Genomic Virtual Lab (GVL) as a bioinformatics training platform
Peter Tsai, PhD Candidate, Dr Thierry Jean Lints, Professional Teaching Fellow, Professor Cristin Print, Department of Molecular Medicine and Pathology; Dr William Schierding, Research Fellow, Liggins Institute.
Introduction
The ability to analyse large-scale next-generation sequencing data is now an essential skill in modern biology. There is an increasing demand within the Faculty of Medical Health Sciences at the University in bioinformatics training to better understand how to analyse RNA (ribonucleic acid) 1 – Sequencing data, rather than using out-of-shelf end-to-end black box solutions.
The training workshop
The week-long RNA-Sequencing workshop initiated by Professor Cristin Print from Faculty of Medical and Health Sciences, with a team effort from William Schierding, Peter Tsai and Thierry Lints, was held on the 19th February this year. It aims to provide an intensive step-by-step training to help researchers to understand how sequencing data needs to be analysed.

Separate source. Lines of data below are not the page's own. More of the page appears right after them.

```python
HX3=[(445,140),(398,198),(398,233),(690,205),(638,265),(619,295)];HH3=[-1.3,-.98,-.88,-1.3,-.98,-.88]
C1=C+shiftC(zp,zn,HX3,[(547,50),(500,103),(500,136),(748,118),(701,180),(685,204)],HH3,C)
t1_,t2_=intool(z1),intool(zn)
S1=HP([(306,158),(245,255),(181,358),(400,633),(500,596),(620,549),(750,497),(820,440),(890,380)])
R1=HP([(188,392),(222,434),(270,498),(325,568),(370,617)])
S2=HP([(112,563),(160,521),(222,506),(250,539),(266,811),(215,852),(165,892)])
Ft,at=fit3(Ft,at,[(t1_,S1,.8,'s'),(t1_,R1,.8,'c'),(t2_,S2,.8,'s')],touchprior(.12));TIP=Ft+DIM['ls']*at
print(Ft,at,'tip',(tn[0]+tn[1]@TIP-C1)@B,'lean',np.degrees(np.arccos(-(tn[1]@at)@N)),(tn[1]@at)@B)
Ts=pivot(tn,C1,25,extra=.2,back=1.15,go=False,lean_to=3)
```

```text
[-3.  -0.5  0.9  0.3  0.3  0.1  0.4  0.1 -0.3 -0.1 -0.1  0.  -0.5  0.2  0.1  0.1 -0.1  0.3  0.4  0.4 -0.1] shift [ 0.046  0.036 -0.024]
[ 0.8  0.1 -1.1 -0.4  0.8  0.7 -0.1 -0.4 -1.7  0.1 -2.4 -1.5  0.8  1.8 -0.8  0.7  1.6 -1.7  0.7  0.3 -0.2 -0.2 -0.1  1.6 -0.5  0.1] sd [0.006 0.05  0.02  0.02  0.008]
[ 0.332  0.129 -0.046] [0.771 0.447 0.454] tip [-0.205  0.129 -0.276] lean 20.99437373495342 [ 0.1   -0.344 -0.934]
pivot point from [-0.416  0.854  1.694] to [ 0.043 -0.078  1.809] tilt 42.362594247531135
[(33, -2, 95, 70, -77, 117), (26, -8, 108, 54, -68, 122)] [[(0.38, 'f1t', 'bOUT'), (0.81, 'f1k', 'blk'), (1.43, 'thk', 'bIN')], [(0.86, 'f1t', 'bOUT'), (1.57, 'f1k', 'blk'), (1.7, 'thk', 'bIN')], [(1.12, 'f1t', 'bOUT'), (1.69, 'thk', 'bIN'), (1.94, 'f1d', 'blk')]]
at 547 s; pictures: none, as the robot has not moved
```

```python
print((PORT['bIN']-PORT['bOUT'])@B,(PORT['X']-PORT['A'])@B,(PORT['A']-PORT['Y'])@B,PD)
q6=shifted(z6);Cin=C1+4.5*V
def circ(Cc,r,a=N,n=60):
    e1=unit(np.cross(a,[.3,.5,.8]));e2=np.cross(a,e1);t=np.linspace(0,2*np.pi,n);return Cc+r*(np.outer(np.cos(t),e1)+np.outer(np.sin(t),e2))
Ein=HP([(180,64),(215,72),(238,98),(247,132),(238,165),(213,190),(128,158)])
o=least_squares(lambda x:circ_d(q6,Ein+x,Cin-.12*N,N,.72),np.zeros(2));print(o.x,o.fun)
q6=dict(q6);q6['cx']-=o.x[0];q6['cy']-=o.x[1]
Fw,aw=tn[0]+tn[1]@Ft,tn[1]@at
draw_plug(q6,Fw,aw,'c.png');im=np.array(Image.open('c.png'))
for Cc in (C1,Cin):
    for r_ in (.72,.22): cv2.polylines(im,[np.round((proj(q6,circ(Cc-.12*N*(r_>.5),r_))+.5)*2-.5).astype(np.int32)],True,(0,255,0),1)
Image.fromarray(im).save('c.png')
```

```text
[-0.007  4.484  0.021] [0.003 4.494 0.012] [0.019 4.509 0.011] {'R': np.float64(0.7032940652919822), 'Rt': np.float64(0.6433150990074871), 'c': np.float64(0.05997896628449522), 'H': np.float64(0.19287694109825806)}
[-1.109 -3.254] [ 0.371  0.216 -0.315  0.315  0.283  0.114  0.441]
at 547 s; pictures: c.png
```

The workshop on the analysis of RNA-sequencing data will include hands-on analysis of a real dataset, taking participants through a complete analysis pipeline from raw sequencing data to output graphics and spreadsheets, it covers:
- Sequencing platforms and terminology
- Gene expression and transcriptomics
- Exploring public data sources
- Pathway analysis
Genomics Virtual Laboratory (GVL)2
With the significant inputs from Sean Matheny from Centre for eResearch, the workshop uses the GVL training platform running on Nectar3.

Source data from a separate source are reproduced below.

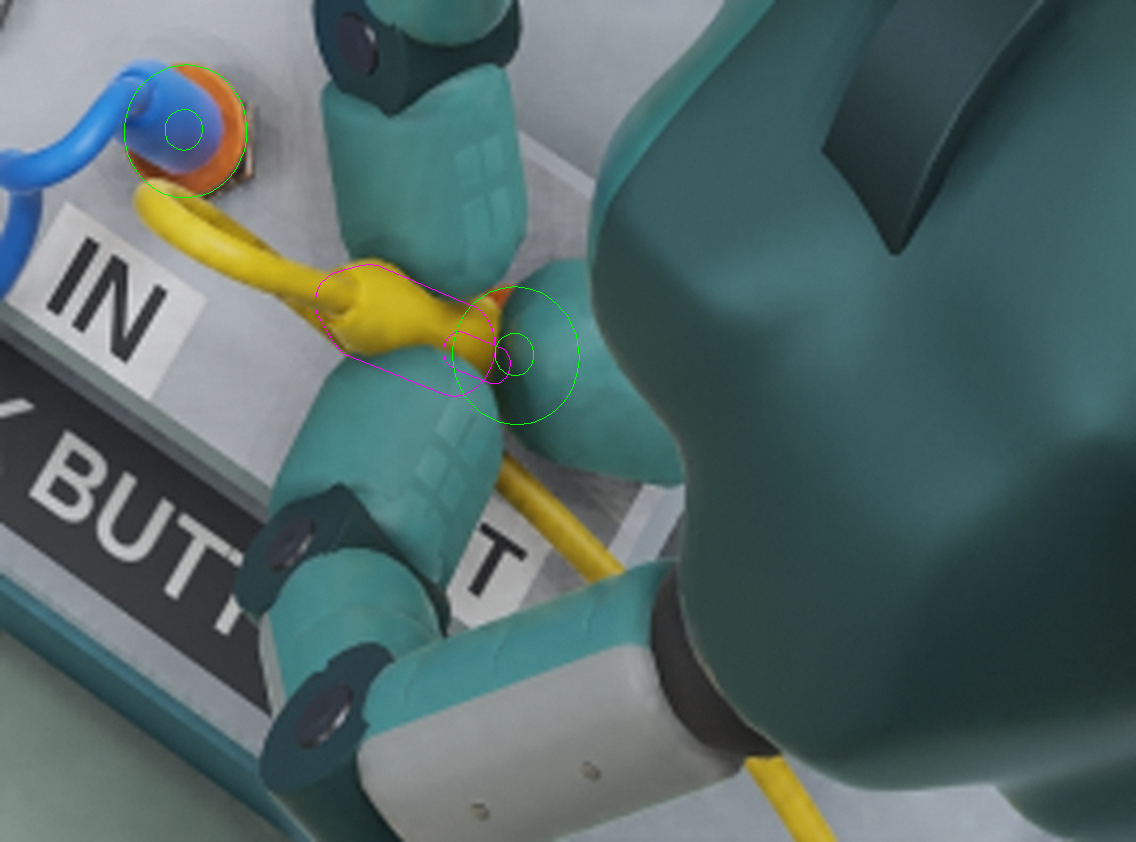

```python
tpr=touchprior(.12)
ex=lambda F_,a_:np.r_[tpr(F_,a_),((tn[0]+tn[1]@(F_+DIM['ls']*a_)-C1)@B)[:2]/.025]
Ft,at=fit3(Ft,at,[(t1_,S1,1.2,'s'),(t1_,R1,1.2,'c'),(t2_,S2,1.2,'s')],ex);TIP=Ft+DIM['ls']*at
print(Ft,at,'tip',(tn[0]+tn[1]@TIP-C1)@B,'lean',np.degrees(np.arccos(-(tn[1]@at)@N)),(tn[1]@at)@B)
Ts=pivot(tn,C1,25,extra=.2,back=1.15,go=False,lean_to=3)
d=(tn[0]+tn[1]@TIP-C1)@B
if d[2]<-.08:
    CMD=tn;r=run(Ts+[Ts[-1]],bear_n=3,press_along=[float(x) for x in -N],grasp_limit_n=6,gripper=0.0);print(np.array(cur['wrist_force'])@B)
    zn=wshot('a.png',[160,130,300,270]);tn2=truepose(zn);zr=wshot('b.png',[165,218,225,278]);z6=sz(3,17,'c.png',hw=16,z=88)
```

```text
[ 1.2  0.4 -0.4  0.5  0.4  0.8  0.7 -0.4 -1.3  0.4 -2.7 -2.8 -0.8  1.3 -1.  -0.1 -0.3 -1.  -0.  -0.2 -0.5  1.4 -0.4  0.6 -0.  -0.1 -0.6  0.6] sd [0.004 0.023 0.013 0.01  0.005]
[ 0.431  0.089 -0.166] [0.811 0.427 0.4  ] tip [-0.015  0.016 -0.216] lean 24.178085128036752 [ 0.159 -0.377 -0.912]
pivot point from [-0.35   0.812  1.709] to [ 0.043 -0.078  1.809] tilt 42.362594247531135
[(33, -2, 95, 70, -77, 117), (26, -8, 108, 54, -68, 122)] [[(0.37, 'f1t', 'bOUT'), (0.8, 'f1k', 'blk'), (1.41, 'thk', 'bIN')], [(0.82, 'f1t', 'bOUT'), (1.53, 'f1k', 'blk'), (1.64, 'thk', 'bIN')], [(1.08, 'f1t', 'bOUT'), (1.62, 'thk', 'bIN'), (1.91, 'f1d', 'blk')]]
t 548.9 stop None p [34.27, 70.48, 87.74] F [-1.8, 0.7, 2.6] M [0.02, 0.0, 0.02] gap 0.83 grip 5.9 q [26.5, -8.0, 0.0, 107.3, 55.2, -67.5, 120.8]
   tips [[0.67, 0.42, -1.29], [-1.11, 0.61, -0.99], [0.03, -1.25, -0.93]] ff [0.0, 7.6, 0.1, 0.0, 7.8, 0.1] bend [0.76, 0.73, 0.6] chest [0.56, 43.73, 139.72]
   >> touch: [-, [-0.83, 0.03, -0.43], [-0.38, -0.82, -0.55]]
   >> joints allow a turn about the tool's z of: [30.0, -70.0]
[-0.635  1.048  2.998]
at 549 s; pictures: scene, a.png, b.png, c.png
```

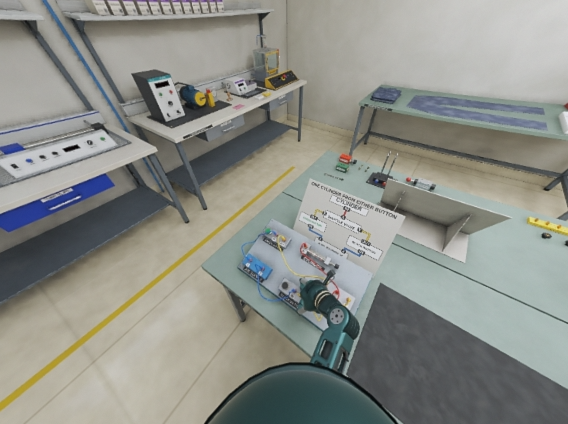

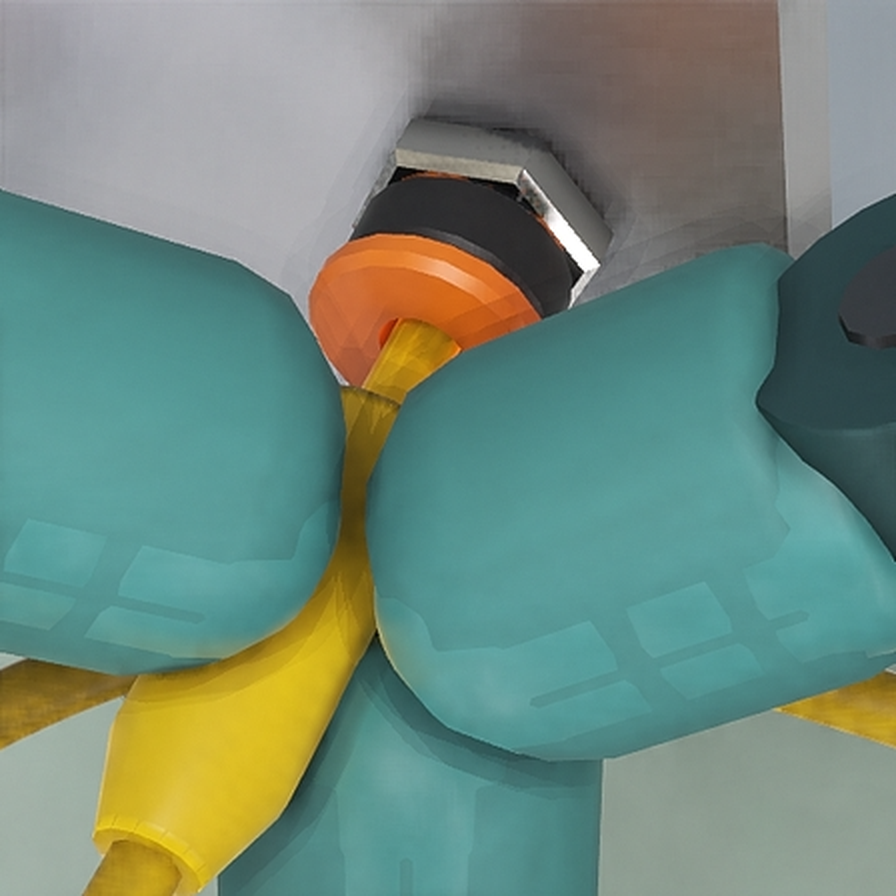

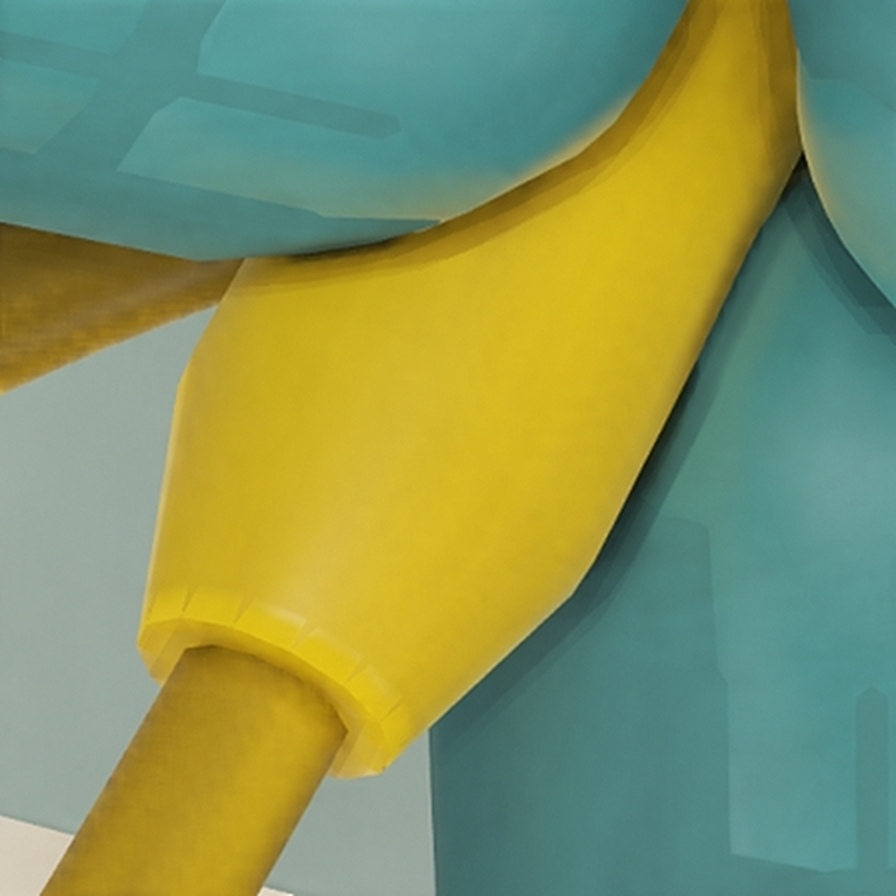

GVL is a web portal provides a growing suite of genomics analysis tools, the biologists can start working immediately with no setup required. Date can be analysed easily on the Nectar research cloud. A workbench for reproducible results, a command line interface to support bioinformaticians, and tutorials to help biologists learn analysis techniques.
An example of multiple layers that can be built on Nectar (opensgtack) for research applications.

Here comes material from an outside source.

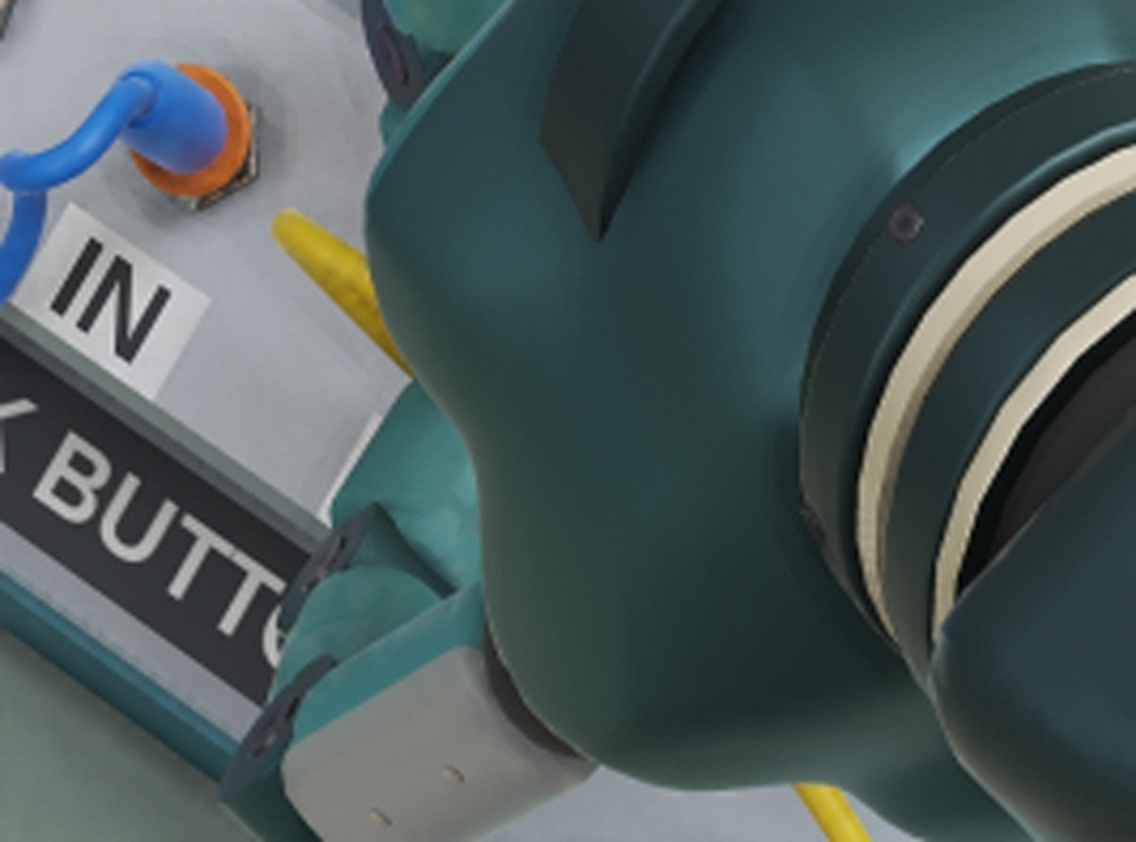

It is normally time consuming and sometimes difficult process to set up a bioinformatics analysis system. The pre-configured GVL eliminated the need to set up the system from scratch. The demand for the workshop amongst researchers has been overwhelming, and another week-long workshop has been planned for the end of November 2018 for those researchers who could not attend the first workshop. We hope the workshop will provide a good understanding of the tools and processes used, and enable researchers to analyse simple RNA-sequencing datasets themselves.